Some countries, such as Spain and Portugal, which are Member States of the EPC, have a special regulation on grace period. The Spanish patent law offers a grace period for tests carried out by the applicant or by his legal predecessor provided that they do not imply using the invention or offering it for sale, and that they were carried out during the six months preceding the filing of the application. Under Portuguese patent law, the novelty of an invention shall not be eliminated by communications made before scientific societies or professional technical associations or for the purpose of Portuguese or international competitions or exhibitions if the patent application is filed in Portugal within 12 months. Furthermore, the grace period for abusive disclosures does not have any time limit.

It is important to mention that a grace period is traditionally recognised in the USA, where the "first-to-invent" patent system operates. Also other countries outside Europe, like Japan and Canada, include a general grace period in their patent laws. Chinese Patent Law offers a specific sixth-month grace period for inventions that have been disclosed in an obviously abusive way or disclosed at a prescribed academic or technological meeting or at an international exhibition.
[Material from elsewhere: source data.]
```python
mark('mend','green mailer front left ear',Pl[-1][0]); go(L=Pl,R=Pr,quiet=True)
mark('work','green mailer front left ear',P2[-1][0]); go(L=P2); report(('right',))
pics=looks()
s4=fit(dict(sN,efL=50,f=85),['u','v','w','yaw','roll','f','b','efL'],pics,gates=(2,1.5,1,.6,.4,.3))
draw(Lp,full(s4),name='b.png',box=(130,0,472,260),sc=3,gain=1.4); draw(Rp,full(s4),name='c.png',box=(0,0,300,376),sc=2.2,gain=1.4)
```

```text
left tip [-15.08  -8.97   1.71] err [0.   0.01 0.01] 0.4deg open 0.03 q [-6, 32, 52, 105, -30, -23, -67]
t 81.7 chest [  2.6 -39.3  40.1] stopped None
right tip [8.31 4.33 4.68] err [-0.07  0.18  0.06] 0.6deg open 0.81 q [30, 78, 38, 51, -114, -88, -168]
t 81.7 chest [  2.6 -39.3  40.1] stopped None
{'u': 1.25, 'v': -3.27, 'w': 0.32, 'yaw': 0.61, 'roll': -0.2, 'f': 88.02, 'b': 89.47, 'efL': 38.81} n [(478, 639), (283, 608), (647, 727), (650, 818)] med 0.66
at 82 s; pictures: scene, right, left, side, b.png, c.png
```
3. Grace Period in Design Law

In order to be protected under a Community design law a design must be new and have individual character. It is considered new if no identical design has been made available to the public before the unregistered Community design is first disclosed, or before the filing or priority date. Designs are deemed to be identical if their features differ only in immaterial details. A design can be made publicly available by entering it into the channels of commerce, publishing the design, or exhibiting the design so that it becomes known in the normal course of business to the circles specialising in the sector concerned and operating within the Community. However, thanks to the grace period provided by Community legislation, a designer (or his successor in title) can apply for protection up to a year after the first disclosure of a design without his own disclosures counting against the registration. All disclosures made by third parties throuhg an abuse of the relationship with the designer are also excluded from the assessment of novelty of the design. This grace period makes it possible for the designer or his successor in title to test the products embodying the design in the marketplace before deciding whether the protection resulting from a registered Community design is desirable. Due to harmonisation of the Community design law through Directive 98/71/EC, all the EU countries should have the same grace period regulation in their national design law regulation.


4. Grace Period in Utility Model Law

Some countries which provide protection of utility models do not provide a grace period (e.g. Poland). Other countries (e.g. Germany, Austria, the Czech Republic and Hungary) provide for a general six-month grace period to file a utility model after the disclosure of an invention.